Помню, сходили мы с девушками ещё в пару-тройку коротких походов. И тут моя Веснушка и говорит нам, что кто-то ей сказал, что где-то километрах в 20 от какой-то далёкой деревушки, до которой пилить ещё несколько часов на стареньком автобусе, так ей сообщили, имеется какая-то странная пещера, в которой когда-то жил кто-то очень старый и одинокий. И вот было бы очень интересно сходить и найти ту пещеру. И, мол, это не просто старая землянка или хижина, а настоящая пещера среди скал и человек там как-то жил. И ещё, помню, она тогда добавила таинственности, как же без неё, сказав, что это, дескать, один раненный офицер был из армии Колчака.
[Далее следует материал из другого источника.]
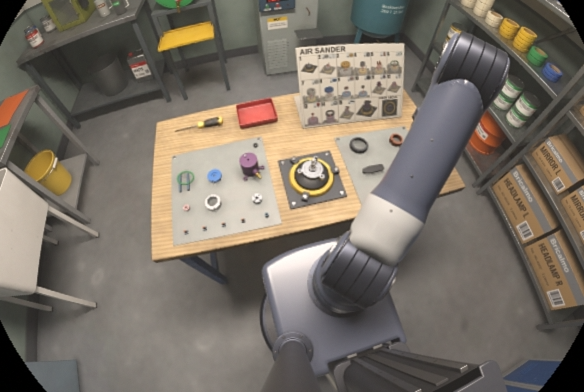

Так вот, как тогда рассказывала нам Веснушка, когда они с несколькими товарищами плыли на лодках, они думали, что у красноармейцев лодок нет, и те не смогут пуститься за белыми в погоню. Офицеры на ночь причалили к скалистому берегу, развели костёр, сидели долго, разговаривали, решали куда дальше поплывут утром, задремали. А красные на каких-то раздолбанных лодчонках, вот нашли же где-то, поплыли себе по течению вниз, на удачу. И тут издали видят на берегу тлеющий костёр. Потихоньку они подгребли чуток повыше к берегу, река-то здесь совсем не широкая, берега камышом поросшие, течение слабое, лодчонки и схоронили среди береговой травы. Подкрались они к белым уже по берегу, да давай стрелять в спящих офицеров. Офицеры вскочили, шум, крики, дым, пальба, а ещё темно, плохо видно, ну и крайний офицер, также выстрелив спросонья в красных несколько раз, сполз в камыши. И притих в них, оставшись, таким образом, единственным живым. И что у него при себе, вроде бы, всегда был вещмешок, в котором он что-то такое тайное хранил, что даже, наверно, его друзья офицеры не знали.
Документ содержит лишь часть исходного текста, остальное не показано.